We generated (Fig. 1A) a dataset of spiking activity of a heterogenous QIF network (Izhikevich, E. M. 2006) of 10000 neurons, systematically varying excitability (η) and the probability of connections between neurons (p). For this network, an exact mean-field model was previously derived by Montbrió et al. (MPR model, Montbrió, E. 2015) describing the average firing rate (r) and membrane potential (v) of the population. The MPR model assumes an all-to-all connectivity between neurons (p=1) and an infinite population size. An MLP was trained on the QIF data to estimate the dynamics of (r,v) as a function of η and p and the results were compared to the ground-truth MPR model. Brain network models were constructed with The Virtual Brain (Sanz-Leon, P. 2015), using the structural connectivity of a schizophrenic patient whose brain was parcellated according to the Scheafer (Schaefer, A. 2018) atlas (100 regions, 7 Networks). The fluidity of brain activity is quantified by the variance of the upper triangular part of the Functional Connectivity Dynamics matrix (Hansen, E. C. A. 2015). Inference was performed using Simulation Based Inference (Tejero-Cantero, A. 2020) on synthetic BOLD time series by sampling random values of p and η for each functional network.

Results:

We found that the reconstructed dynamics from QIF data captured all the core features of the ground-truth MPR model and that microscale parameters can be successfully retrieved from brain imaging synthetic data. We show in Fig 1.B, the phase plane estimates by the MLP (when p=1) for different values of η and find that the topology of the nullclines and of the flow of the MPR model are well retrieved.
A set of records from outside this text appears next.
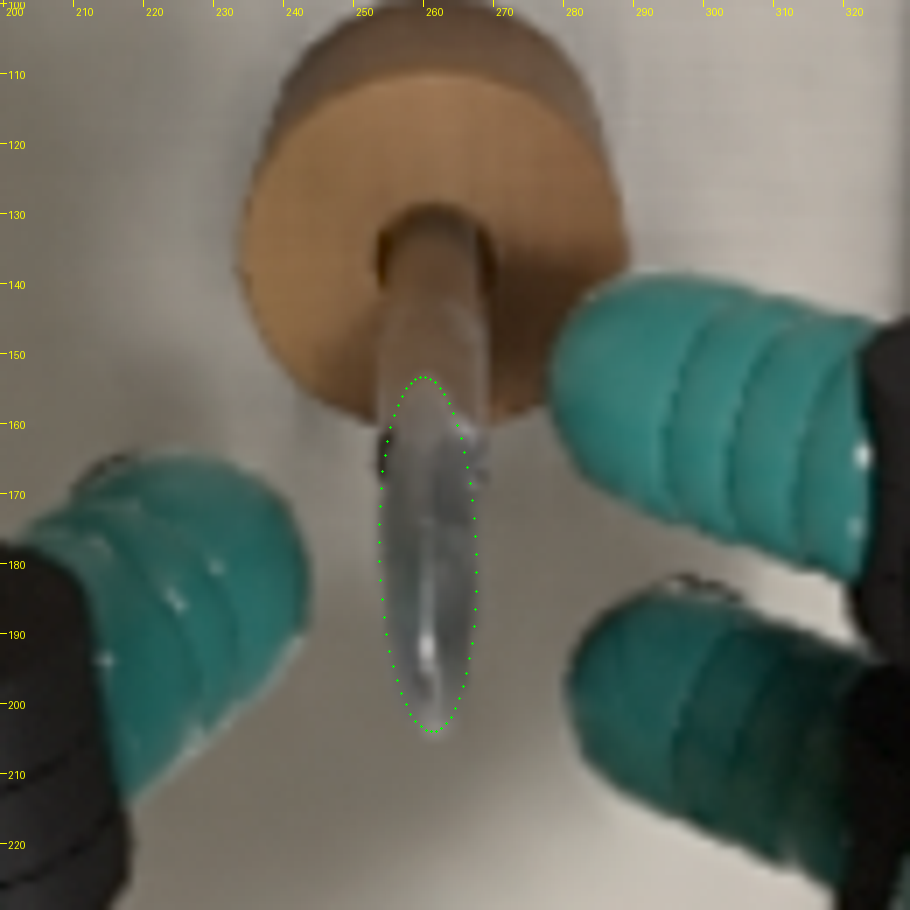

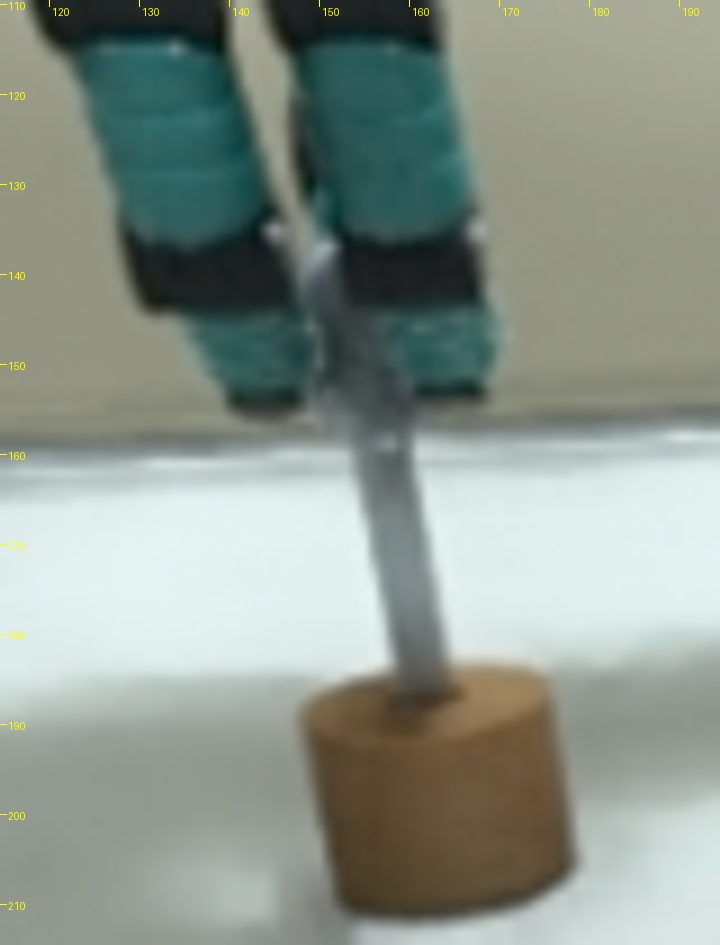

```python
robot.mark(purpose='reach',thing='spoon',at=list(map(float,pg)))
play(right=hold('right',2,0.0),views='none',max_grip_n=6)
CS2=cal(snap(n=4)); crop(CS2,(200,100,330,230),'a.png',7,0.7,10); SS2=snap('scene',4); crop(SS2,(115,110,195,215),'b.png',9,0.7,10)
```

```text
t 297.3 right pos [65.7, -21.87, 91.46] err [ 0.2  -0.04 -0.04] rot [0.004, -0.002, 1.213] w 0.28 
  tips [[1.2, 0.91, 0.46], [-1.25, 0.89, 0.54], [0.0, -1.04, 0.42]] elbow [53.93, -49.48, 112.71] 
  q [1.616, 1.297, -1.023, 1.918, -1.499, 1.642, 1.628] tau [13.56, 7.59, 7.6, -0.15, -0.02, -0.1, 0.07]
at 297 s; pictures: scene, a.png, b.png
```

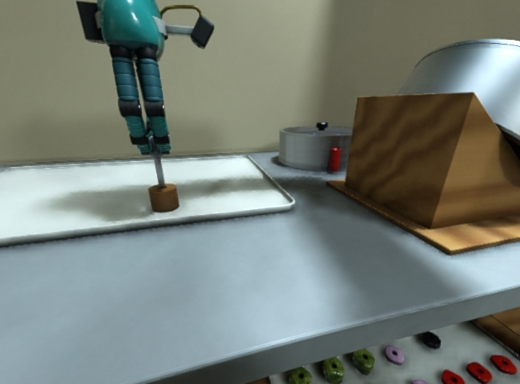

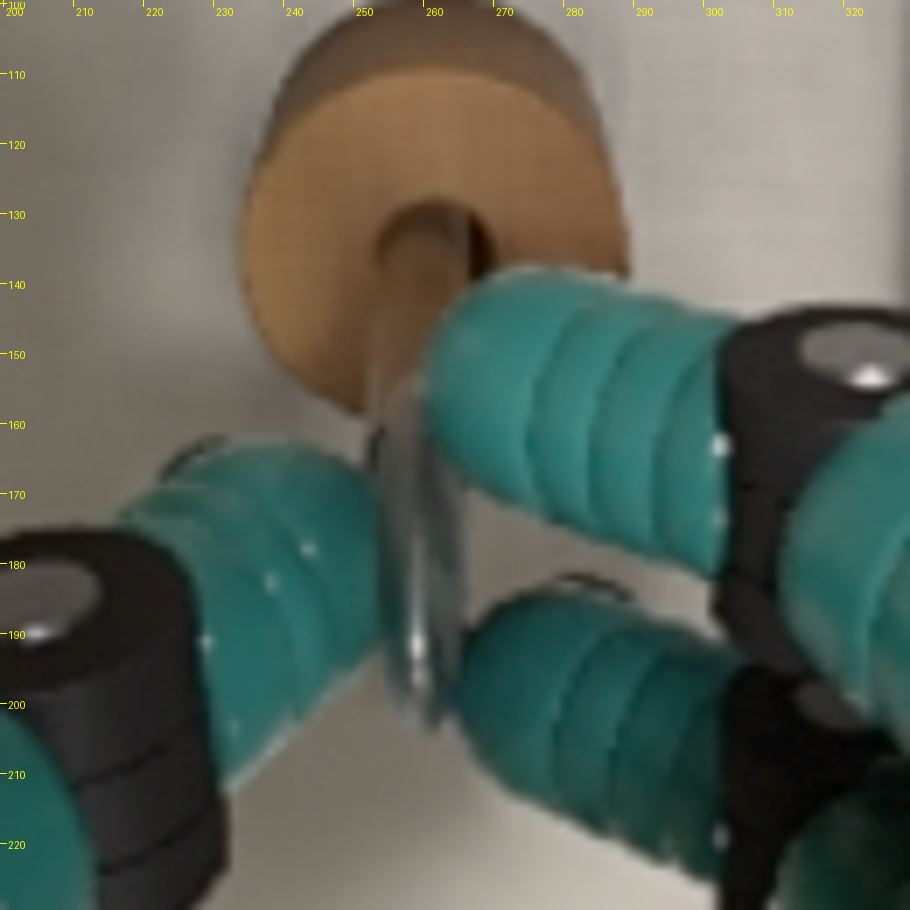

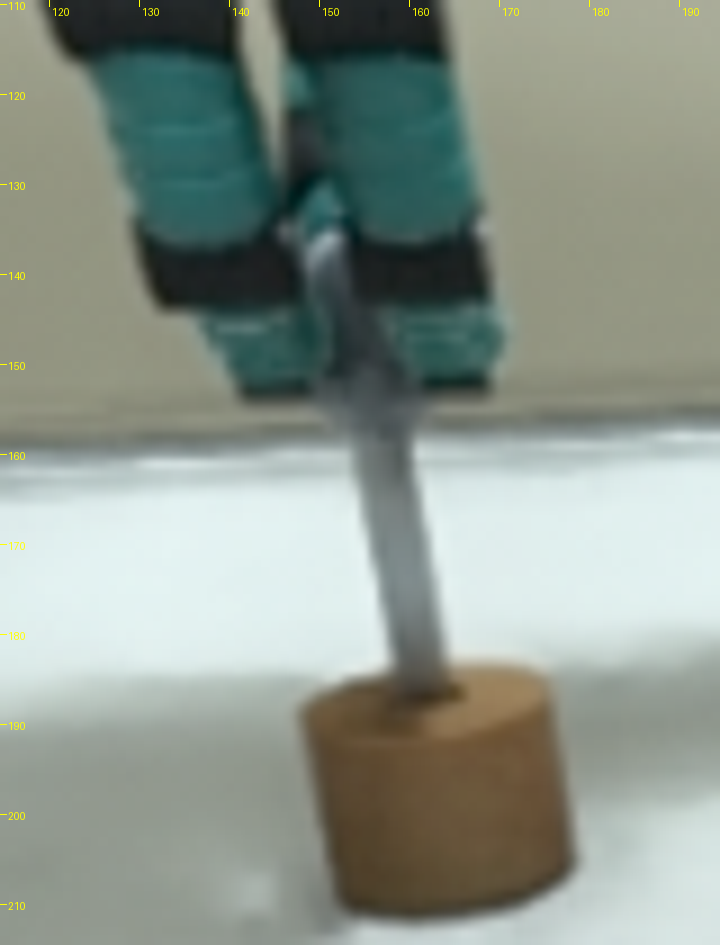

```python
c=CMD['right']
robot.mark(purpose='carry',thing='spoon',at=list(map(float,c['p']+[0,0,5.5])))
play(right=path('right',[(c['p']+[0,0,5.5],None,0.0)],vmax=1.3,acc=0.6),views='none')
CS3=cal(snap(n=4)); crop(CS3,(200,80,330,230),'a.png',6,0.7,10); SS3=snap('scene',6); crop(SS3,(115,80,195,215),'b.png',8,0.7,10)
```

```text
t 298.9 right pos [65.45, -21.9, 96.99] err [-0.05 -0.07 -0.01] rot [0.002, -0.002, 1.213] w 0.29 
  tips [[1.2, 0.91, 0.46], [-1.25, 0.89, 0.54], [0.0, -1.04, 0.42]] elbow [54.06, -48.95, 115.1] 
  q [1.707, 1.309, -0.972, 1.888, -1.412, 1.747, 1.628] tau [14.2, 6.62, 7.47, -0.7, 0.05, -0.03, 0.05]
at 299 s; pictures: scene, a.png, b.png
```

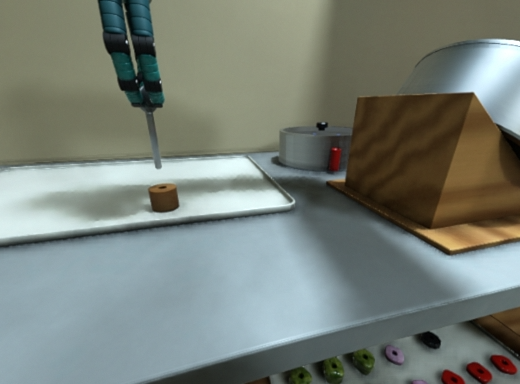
When building a whole brain network with the estimated flow (TVB-QIF) and comparing it with a whole brain model using the MPR model (TVB-MPR), we find dynamical properties to also be the same (Fig 1.C). We find that the relationship between excitability and the global coupling is preserved in the whole brain network. Lastly, we inferred the global coupling and both excitability and connectivity between neurons for all 7 functional networks from synthetic BOLD data. We find that the posterior distributions converge to the ground truth (Fig 1. D, only global coupling and one network are shown for clarity).

Conclusions:

Inferring microscopic dynamics using machine learning techniques can successfully capture and reproduce results obtained mathematically in mean-field models. New data generated by highly detailed simulators, or from in vitro manipulations of brain tissue (e.g. organoids) can now be used to estimate microscopic effects such as synaptic density or pharmacological interventions from brain imaging recordings.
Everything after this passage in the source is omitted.